Ahhh. I think I was confused why referring to `window.location.href` would be needed to be put into a function, and then called as `currentUrl()`, rather than having currentUrl be a string value. Is this best practice? I mean, is there some `window.location.href` isn't a global object?
Because the value may change. If 'currentUrl' was a constant (eg. `const currentUrl = window.location.href`) it would capture the href at the start of the application, even though it might change later on (history API, pushstate etc).
Why wouldn't you just reference `window.location.href` when needed, instead of wrapping it up in `currentUrl`?

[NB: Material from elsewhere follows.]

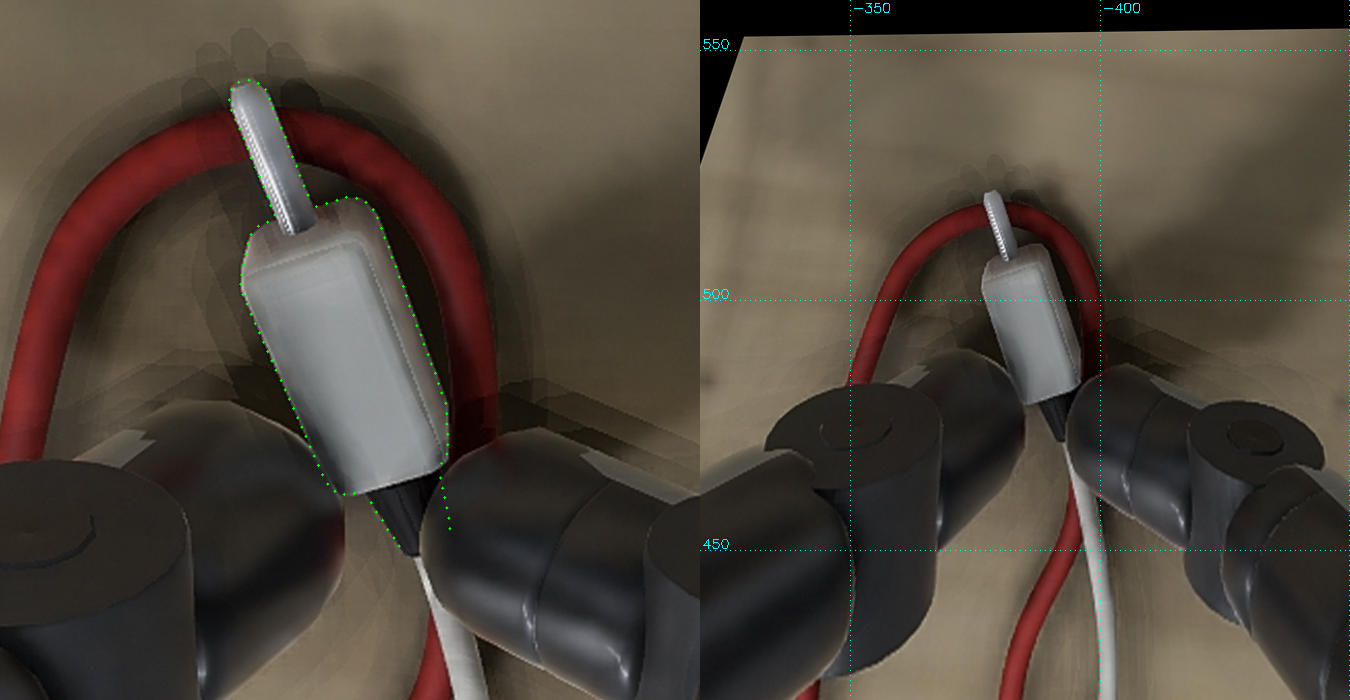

Yeah that was my question. I was racking my head thinking of when this window.location.href wouldn't refer to what a program would want given how it almost acts like a global function in some ways (e.g. `window.location.href="http://example.com"` can be used to change the page). Maybe currentUrl is supposed to be a wrapper just incase window.location.href changes (which seems highly unlikely but again, I'm out of the loop with modern JS).
Some snippets, like this, read a lot like codegolf functions.
Code Golf is about using the most terse syntax (and frankly, showing off while doing it).

This was a new syntax added to the language spec to reduce the amount of boilerplate required for common tasks.

Also, the "fat arrow function" handles "this" different inside of the function, so it can serve a slightly different function and in many event-handling cases it can be even more terse than traditional JS functions.